Les Aztèques aussi avaient les leurs. Partis d’Aztlan, une île inconnue, située au nord vraisemblablement, dont le nom veut dire lieu de garces en nahuatl —d’où leur gentilé : Aztèques —ils ont déambulé pendant près d’un siècle et demi à la recherche d’un aigle qui, perché sur un figuier de Barbarie, serait en train de dévorer un serpent, conformément aux instructions de leur protecteur, dieu solaire et de la guerre, Huitzilopochtli : colibri gaucher, fils de Coatlicue, frère de Coyolxauhqui, la lune, et des Centzonhuitznahua, les étoiles…

Le signe divin, devenu les armoiries du Mexique que l’on voit au milieu du drapeau tricolore : vert, blanc et rouge, ils ont fini par le trouver sur un îlot du lac de Texcoco, au beau milieu d’une zone marécageuse dont aucun autre peuple n’avait voulu, où ils fondèrent Tenochtitlan, centre de leur empire né sous le nez des ennemis, alors plus puissants, après avoir dompté la Nature tout comme les bâtisseurs de Versailles ou de Saint-Pétersbourg l’ont fait quelques siècles plus tard. Quatre chaussées principales reliaient la Venise préhispanique à la terre ferme ; au marché de Tlatelolco, selon Hernán Cortés, le conquistador de la Mésoamérique, celui qui sanglota pendant la noche triste, la nuit triste où lui et ses hommes et leurs alliés indiens, rancuniers envers les Aztèques, ont dû fuir sur lesdites chaussées, quelques trente mille âmes se rendaient quotidiennement ; pas moins de soixante-dix-huit bâtiments donnaient forme à l’espace sacré de la ville dont les ruines deviendraient les fondations de la ciudad de los palacios, comme on l’évoquait jadis, ou la región más transparente, selon le titre conçu par Carlos Fuentes : la Ciudad de México, où je suis né, dont le centre historique, bâti en pierre pendant, pile, trois cents ans de Colonia, assez défiguré aujourd’hui, s’enfonce dans les nappes phréatiques d’année en année, la Nature étant têtue.
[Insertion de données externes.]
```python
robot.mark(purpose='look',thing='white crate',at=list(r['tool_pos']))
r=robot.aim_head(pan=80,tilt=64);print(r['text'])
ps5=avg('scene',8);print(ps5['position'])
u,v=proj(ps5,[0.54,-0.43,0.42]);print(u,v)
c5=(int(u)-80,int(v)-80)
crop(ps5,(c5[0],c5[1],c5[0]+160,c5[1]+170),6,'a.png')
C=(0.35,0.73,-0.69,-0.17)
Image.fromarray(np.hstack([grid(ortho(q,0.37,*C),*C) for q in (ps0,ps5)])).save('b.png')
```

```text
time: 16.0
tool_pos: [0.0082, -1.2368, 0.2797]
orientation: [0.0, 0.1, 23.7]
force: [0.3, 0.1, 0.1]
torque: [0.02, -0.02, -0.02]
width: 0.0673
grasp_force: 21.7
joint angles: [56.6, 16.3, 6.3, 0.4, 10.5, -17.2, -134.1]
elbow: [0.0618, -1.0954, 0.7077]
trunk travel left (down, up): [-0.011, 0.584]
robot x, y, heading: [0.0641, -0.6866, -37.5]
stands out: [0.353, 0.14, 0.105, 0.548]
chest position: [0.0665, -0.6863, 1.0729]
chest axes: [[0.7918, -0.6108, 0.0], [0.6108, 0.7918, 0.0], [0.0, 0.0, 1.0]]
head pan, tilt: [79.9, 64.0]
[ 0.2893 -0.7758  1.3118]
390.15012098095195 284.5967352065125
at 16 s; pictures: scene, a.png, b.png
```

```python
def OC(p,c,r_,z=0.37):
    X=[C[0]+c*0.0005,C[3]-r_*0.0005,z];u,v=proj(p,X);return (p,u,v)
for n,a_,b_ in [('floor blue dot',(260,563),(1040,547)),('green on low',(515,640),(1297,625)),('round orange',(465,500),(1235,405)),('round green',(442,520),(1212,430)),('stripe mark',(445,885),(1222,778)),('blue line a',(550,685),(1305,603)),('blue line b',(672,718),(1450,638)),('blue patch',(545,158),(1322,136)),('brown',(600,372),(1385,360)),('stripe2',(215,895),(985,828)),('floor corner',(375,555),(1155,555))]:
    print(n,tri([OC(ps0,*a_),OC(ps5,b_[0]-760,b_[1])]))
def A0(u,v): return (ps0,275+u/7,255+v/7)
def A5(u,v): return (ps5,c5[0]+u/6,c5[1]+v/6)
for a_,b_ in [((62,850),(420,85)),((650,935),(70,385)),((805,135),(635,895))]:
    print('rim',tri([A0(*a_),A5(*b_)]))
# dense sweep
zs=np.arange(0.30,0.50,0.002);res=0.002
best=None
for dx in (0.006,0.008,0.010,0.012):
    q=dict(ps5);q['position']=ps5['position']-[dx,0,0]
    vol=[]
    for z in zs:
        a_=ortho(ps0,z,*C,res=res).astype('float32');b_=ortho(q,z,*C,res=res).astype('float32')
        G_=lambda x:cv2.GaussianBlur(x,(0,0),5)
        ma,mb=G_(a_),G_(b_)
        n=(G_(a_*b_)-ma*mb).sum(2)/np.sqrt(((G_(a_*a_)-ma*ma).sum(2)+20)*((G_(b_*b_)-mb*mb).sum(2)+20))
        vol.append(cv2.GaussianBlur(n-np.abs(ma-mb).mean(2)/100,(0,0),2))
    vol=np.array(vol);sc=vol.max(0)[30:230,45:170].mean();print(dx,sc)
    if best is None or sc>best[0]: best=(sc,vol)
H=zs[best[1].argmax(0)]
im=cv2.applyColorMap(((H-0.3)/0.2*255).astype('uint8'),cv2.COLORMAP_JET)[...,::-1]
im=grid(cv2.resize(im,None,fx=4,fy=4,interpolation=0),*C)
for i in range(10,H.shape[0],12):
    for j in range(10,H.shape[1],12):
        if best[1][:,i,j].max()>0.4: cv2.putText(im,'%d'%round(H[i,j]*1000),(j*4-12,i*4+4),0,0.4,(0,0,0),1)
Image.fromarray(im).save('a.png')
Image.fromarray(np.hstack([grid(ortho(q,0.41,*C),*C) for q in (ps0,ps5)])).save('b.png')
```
Or cette idée des légendes m’est venue à l’esprit en France, qui a aussi ses ancêtres, ses héros, tant de lieux de mémoire. Les rues de Paris portent les noms des batailles remportées qui l’ont forgée ; d’hommes, surtout des hommes, qui se sont illustrés en envoyant d’autres vers la gloire et vers la mort, en-deça et au-delà de ses frontières. Grâces en soient rendues à mon ex, dont, un jour, la grand-mère avait été une comtesse vénitienne ; l’autre, la grand-mère avait été Polonaise ; puis un autre, la grand-mère avait été Tchèque en fait. Je trouvais qu’elle avait eu beaucoup de grand-mères. Et quand sa fille revenait des week-ends passés chez son père, au fait, ils descendaient de Napoléon… Ces histoires me rappelaient les récits de mes parents à propos de leurs grand-parents, qui ont vécu dans le Mexique révolutionnaire : le grand-père de mon père, qui vivait dans l’état de Coahuila, parti del otro lado : aux États-Unis, pour échapper à Pancho Villa, qui voulait son or, et qui a dû le lui prendre tout puisqu’il ne nous en est resté rien, tandis qu’à la même époque, dans l’état de Michoacán, la grand-mère de ma mère dormait avec son pistolet… sous l’oreiller.

Pourquoi alors ne pourrais-je aussi avoir mes légendes ?

L’une d’entre elles, par exemple, dit qu’il a plu le jour où je suis né, juste au lendemain de la mort du père de ma mère, d’ailleurs, et qu’il a toujours plu les jours de mon anniversaire. Celle-ci s’avère fausse —c’est joli : s’avère + fausse —au moins pendant l’été français.

J’en ai une autre, plus drôle, qui dit que la première chose que j’ai faite, tout juste sorti du ventre de ma mère, fut pipi. Mais je vous épargne ce détail : où le jet est allé tomber…

Or celle qui a son intérêt ici, c’est que la première chose que j’ai dite fut mia caba. Traduction par mes parents : Mira el caballo. En français ? Regarde le cheval.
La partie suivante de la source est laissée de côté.